ICT583 Data Science Applications
ICT583 Data Science Applications
- This assignment must be done individually by each student.
- Write your answers in a report format. You need to have one report for one part.
- For part one report, please clearly indicate each question number, give your code followed by the snapshot of your results and explain your solution.
- You will submit .R files along with the part one report. Use comments# to indicate each question number. Make sure your code exactly matches the provided answers and is easy to read and understand. Only include code and comments necessary for answering questions.
- Part two report is a separate word document for small-scale literature review.
Part One – small project (40%)
Do not rush into finding answers without a good understanding of the dataset. You should first ask yourself some questions like, what is this data frame about? What is the meaning of each column? What is the data type? Are there any columns describing similar things, etc.
All the data manipulation and visualization must be done using R.
The COVID-19 outbreak was first identified in December 2019 in Wuhan, China. The WHO declared the outbreak a Public Health Emergency of International Concern on 30 January 2020 and a pandemic on 11 March (Wikipedia). Organizations worldwide have been collecting data so that the government can monitor and learn from this pandemic. You will use the dataset ‘time_series_covid_19_confirmed.csv’ from LMS to explore the COVID-19 data. (20 points)
Note: This data set details can be found via https://www.kaggle.com/sudalairajkumar/novel-corona-virus-2019-dataset#time_series_covid_19_confirmed.csv;
Your data analysis should include but not limited to the answers to the following questions:
1. Create two graphs that displays the latest number of COVID-19 cases of the top 15 and bottom 15 countries, respectively.

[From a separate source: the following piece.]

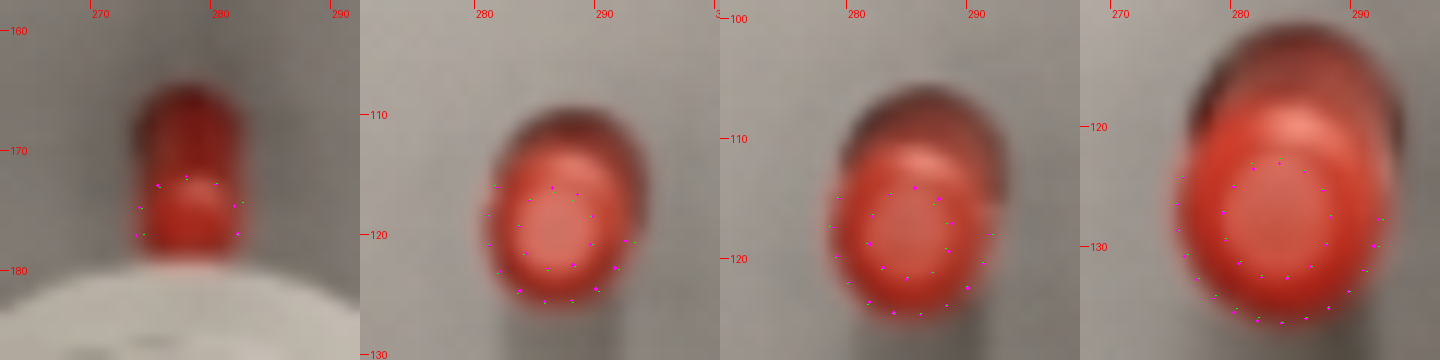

Consider how to improve the quality and aesthetics of your visualization. (25 points)
2. Visualize the confirmed cases worldwide from January to March. (10 points)
3. Visualize the confirmed cases of COVID-19 in China and the rest of the world from January to March. Can you relate the main changes observed from the plot with the landmark events such as WHO declared a pandemic? (20 points)

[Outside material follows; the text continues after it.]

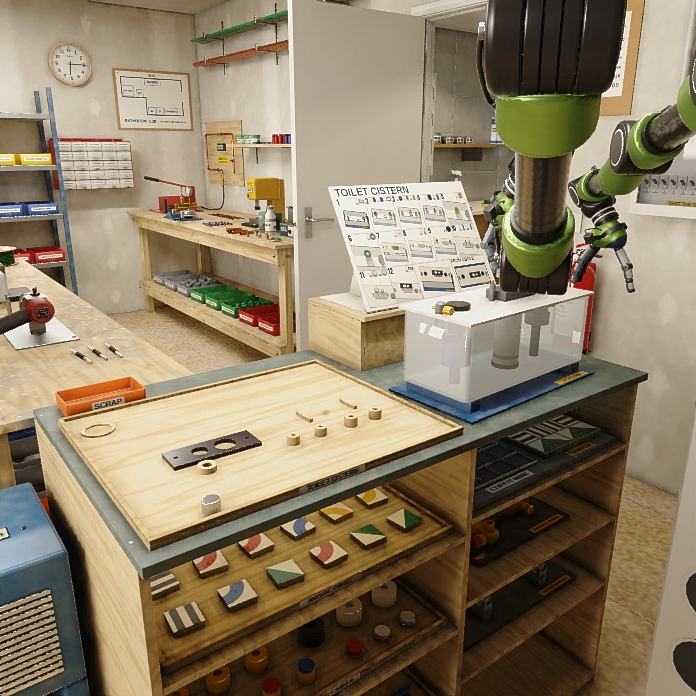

4. Add a smooth trend line using linear regression to measure how fast the number of cases is growing in China after 15 February 2020. How does the rest of the world compare to linear growth? (20 points)
5. Raise at least two interesting questions from your own regarding the COVID-19 pandemic and find answers using the given dataset and explain. (25 points)
Part Two – small-scale review (60%)
For this part, you are asked to complete a small-scale literature review on data science application in managing COVID-19 Pandemic. You need to locate at least five computing journal articles on your topic and write a 4–5 page literature review on the articles you’ve selected.
Steps to complete your small-scale literature review:
1. Determine a data science application of your interest. There are various data science applications related to COVID-19, including but not limited to the analysis of COVID-19 trends, risk modeling, computer-aided diagnosis, contact tracing, social media topic modeling, etc., which help manage and control the pandemic to keep us safe. In this review, you are asked to focus on ONE specific data science application domain only.
2. Narrow down to a specific inquiry question that describes what you would like to know about your selected data science application topic.
3. Go to the library to search for and locate journals that include your topic’s information.
4. Search articles, read the abstracts to select those that correspond well to your topic and inquiry question.
5. Read your selected articles and begin to sort and classify them in a meaningful way. Always consider your original topic and inquiry question. In your review, it is important to summarize the main findings from the articles you reviewed and point out the information that you found particularly important to know that answered the inquiry question.
6. Write your review.
Suggested components of your review:
Introduction: Define the topic of your study and provide any background information that helps your reader to understand the topic. State your inquiry question for this review.
A concise summary of the selected papers and elaboration.
Own opinions of the papers: providing your views by connecting the papers reviewed to your inquiry question and the context of the application of interest.
References: listing of all references that you mentioned in your paper. Please use IEEE numbered reference style.